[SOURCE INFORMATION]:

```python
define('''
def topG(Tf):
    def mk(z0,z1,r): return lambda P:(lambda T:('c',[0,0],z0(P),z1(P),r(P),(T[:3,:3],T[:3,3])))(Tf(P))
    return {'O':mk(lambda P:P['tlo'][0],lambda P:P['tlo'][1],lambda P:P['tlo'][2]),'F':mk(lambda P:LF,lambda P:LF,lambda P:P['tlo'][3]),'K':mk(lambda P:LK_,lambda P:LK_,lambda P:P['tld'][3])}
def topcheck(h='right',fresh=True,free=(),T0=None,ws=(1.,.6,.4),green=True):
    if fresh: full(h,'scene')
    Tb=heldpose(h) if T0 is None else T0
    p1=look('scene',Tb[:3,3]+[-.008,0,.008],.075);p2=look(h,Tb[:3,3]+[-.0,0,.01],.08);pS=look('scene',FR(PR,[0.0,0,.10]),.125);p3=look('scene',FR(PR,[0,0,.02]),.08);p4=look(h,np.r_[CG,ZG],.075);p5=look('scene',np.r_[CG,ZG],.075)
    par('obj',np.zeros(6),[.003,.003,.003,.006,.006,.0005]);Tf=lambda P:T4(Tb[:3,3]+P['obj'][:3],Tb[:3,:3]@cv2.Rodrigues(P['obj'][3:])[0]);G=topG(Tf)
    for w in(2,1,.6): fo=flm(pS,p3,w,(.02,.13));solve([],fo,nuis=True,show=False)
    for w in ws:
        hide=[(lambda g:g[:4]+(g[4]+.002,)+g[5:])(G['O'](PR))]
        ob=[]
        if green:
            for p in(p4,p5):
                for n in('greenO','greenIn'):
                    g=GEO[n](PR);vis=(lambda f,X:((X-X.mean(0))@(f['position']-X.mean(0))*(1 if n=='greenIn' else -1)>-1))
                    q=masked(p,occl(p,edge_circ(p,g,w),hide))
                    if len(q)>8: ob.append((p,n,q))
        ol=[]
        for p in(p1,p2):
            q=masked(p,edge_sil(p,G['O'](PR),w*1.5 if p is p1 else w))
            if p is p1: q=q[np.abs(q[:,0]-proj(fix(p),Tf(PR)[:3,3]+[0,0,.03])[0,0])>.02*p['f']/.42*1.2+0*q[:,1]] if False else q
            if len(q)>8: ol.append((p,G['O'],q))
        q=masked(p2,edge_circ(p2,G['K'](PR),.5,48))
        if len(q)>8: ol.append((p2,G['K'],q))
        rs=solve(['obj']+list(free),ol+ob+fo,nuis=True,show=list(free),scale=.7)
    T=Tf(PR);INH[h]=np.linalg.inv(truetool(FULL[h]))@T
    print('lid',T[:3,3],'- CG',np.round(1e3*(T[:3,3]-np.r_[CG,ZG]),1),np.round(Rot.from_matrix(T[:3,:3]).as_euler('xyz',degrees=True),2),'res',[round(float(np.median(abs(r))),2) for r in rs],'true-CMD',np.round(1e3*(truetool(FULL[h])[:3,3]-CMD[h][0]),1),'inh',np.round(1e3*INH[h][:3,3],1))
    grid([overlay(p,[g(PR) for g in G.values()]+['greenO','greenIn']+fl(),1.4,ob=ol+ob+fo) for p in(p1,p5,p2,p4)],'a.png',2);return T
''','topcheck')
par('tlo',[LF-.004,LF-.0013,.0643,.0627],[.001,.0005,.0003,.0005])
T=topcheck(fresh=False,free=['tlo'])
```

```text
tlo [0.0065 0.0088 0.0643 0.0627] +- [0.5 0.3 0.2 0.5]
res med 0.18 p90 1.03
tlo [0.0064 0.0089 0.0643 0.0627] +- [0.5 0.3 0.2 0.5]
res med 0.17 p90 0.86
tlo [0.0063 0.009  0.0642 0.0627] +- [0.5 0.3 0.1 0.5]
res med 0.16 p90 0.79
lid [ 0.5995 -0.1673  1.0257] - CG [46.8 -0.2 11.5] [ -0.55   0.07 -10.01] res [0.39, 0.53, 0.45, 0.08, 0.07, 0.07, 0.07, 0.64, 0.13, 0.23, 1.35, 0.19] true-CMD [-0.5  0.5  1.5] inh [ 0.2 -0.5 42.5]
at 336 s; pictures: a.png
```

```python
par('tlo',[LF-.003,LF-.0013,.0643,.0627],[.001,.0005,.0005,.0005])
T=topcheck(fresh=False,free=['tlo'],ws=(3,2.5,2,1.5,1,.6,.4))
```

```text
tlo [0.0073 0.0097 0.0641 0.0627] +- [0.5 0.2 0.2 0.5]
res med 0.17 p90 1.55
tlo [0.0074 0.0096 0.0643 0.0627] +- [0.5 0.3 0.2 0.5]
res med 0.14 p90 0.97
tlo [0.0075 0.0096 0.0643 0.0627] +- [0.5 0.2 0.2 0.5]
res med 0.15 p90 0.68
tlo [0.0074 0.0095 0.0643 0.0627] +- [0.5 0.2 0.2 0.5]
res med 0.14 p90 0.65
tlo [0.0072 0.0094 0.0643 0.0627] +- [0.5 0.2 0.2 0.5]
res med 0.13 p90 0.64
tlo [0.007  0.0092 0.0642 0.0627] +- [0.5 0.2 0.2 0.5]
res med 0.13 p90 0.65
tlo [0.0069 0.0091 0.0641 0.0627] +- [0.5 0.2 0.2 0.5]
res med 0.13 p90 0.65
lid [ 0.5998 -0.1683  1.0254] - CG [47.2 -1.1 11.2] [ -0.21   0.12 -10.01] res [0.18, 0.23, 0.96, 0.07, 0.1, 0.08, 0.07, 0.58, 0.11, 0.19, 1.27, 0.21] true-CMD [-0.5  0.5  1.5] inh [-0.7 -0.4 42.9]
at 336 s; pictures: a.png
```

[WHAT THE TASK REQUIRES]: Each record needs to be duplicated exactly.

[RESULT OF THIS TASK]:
```python
define('''
def topG(Tf):
    def mk(z0,z1,r): return lambda P:(lambda T:('c',[0,0],z0(P),z1(P),r(P),(T[:3,:3],T[:3,3])))(Tf(P))
    return {'O':mk(lambda P:P['tlo'][0],lambda P:P['tlo'][1],lambda P:P['tlo'][2]),'F':mk(lambda P:LF,lambda P:LF,lambda P:P['tlo'][3]),'K':mk(lambda P:LK_,lambda P:LK_,lambda P:P['tld'][3])}
def topcheck(h='right',fresh=True,free=(),T0=None,ws=(1.,.6,.4),green=True):
    if fresh: full(h,'scene')
    Tb=heldpose(h) if T0 is None else T0
    p1=look('scene',Tb[:3,3]+[-.008,0,.008],.075);p2=look(h,Tb[:3,3]+[-.0,0,.01],.08);pS=look('scene',FR(PR,[0.0,0,.10]),.125);p3=look('scene',FR(PR,[0,0,.02]),.08);p4=look(h,np.r_[CG,ZG],.075);p5=look('scene',np.r_[CG,ZG],.075)
    par('obj',np.zeros(6),[.003,.003,.003,.006,.006,.0005]);Tf=lambda P:T4(Tb[:3,3]+P['obj'][:3],Tb[:3,:3]@cv2.Rodrigues(P['obj'][3:])[0]);G=topG(Tf)
    for w in(2,1,.6): fo=flm(pS,p3,w,(.02,.13));solve([],fo,nuis=True,show=False)
    for w in ws:
        hide=[(lambda g:g[:4]+(g[4]+.002,)+g[5:])(G['O'](PR))]
        ob=[]
        if green:
            for p in(p4,p5):
                for n in('greenO','greenIn'):
                    g=GEO[n](PR);vis=(lambda f,X:((X-X.mean(0))@(f['position']-X.mean(0))*(1 if n=='greenIn' else -1)>-1))
                    q=masked(p,occl(p,edge_circ(p,g,w),hide))
                    if len(q)>8: ob.append((p,n,q))
        ol=[]
        for p in(p1,p2):
            q=masked(p,edge_sil(p,G['O'](PR),w*1.5 if p is p1 else w))
            if p is p1: q=q[np.abs(q[:,0]-proj(fix(p),Tf(PR)[:3,3]+[0,0,.03])[0,0])>.02*p['f']/.42*1.2+0*q[:,1]] if False else q
            if len(q)>8: ol.append((p,G['O'],q))
        q=masked(p2,edge_circ(p2,G['K'](PR),.5,48))
        if len(q)>8: ol.append((p2,G['K'],q))
        rs=solve(['obj']+list(free),ol+ob+fo,nuis=True,show=list(free),scale=.7)
    T=Tf(PR);INH[h]=np.linalg.inv(truetool(FULL[h]))@T
    print('lid',T[:3,3],'- CG',np.round(1e3*(T[:3,3]-np.r_[CG,ZG]),1),np.round(Rot.from_matrix(T[:3,:3]).as_euler('xyz',degrees=True),2),'res',[round(float(np.median(abs(r))),2) for r in rs],'true-CMD',np.round(1e3*(truetool(FULL[h])[:3,3]-CMD[h][0]),1),'inh',np.round(1e3*INH[h][:3,3],1))
    grid([overlay(p,[g(PR) for g in G.values()]+['greenO','greenIn']+fl(),1.4,ob=ol+ob+fo) for p in(p1,p5,p2,p4)],'a.png',2);return T
''','topcheck')
par('tlo',[LF-.004,LF-.0013,.0643,.0627],[.001,.0005,.0003,.0005])
T=topcheck(fresh=False,free=['tlo'])
```

```text
tlo [0.0065 0.0088 0.0643 0.0627] +- [0.5 0.3 0.2 0.5]
res med 0.18 p90 1.03
tlo [0.0064 0.0089 0.0643 0.0627] +- [0.5 0.3 0.2 0.5]
res med 0.17 p90 0.86
tlo [0.0063 0.009  0.0642 0.0627] +- [0.5 0.3 0.1 0.5]
res med 0.16 p90 0.79
lid [ 0.5995 -0.1673  1.0257] - CG [46.8 -0.2 11.5] [ -0.55   0.07 -10.01] res [0.39, 0.53, 0.45, 0.08, 0.07, 0.07, 0.07, 0.64, 0.13, 0.23, 1.35, 0.19] true-CMD [-0.5  0.5  1.5] inh [ 0.2 -0.5 42.5]
at 336 s; pictures: a.png
```

```python
par('tlo',[LF-.003,LF-.0013,.0643,.0627],[.001,.0005,.0005,.0005])
T=topcheck(fresh=False,free=['tlo'],ws=(3,2.5,2,1.5,1,.6,.4))
```

```text
tlo [0.0073 0.0097 0.0641 0.0627] +- [0.5 0.2 0.2 0.5]
res med 0.17 p90 1.55
tlo [0.0074 0.0096 0.0643 0.0627] +- [0.5 0.3 0.2 0.5]
res med 0.14 p90 0.97
tlo [0.0075 0.0096 0.0643 0.0627] +- [0.5 0.2 0.2 0.5]
res med 0.15 p90 0.68
tlo [0.0074 0.0095 0.0643 0.0627] +- [0.5 0.2 0.2 0.5]
res med 0.14 p90 0.65
tlo [0.0072 0.0094 0.0643 0.0627] +- [0.5 0.2 0.2 0.5]
res med 0.13 p90 0.64
tlo [0.007  0.0092 0.0642 0.0627] +- [0.5 0.2 0.2 0.5]
res med 0.13 p90 0.65
tlo [0.0069 0.0091 0.0641 0.0627] +- [0.5 0.2 0.2 0.5]
res med 0.13 p90 0.65
lid [ 0.5998 -0.1683  1.0254] - CG [47.2 -1.1 11.2] [ -0.21   0.12 -10.01] res [0.18, 0.23, 0.96, 0.07, 0.1, 0.08, 0.07, 0.58, 0.11, 0.19, 1.27, 0.21] true-CMD [-0.5  0.5  1.5] inh [-0.7 -0.4 42.9]
at 336 s; pictures: a.png
```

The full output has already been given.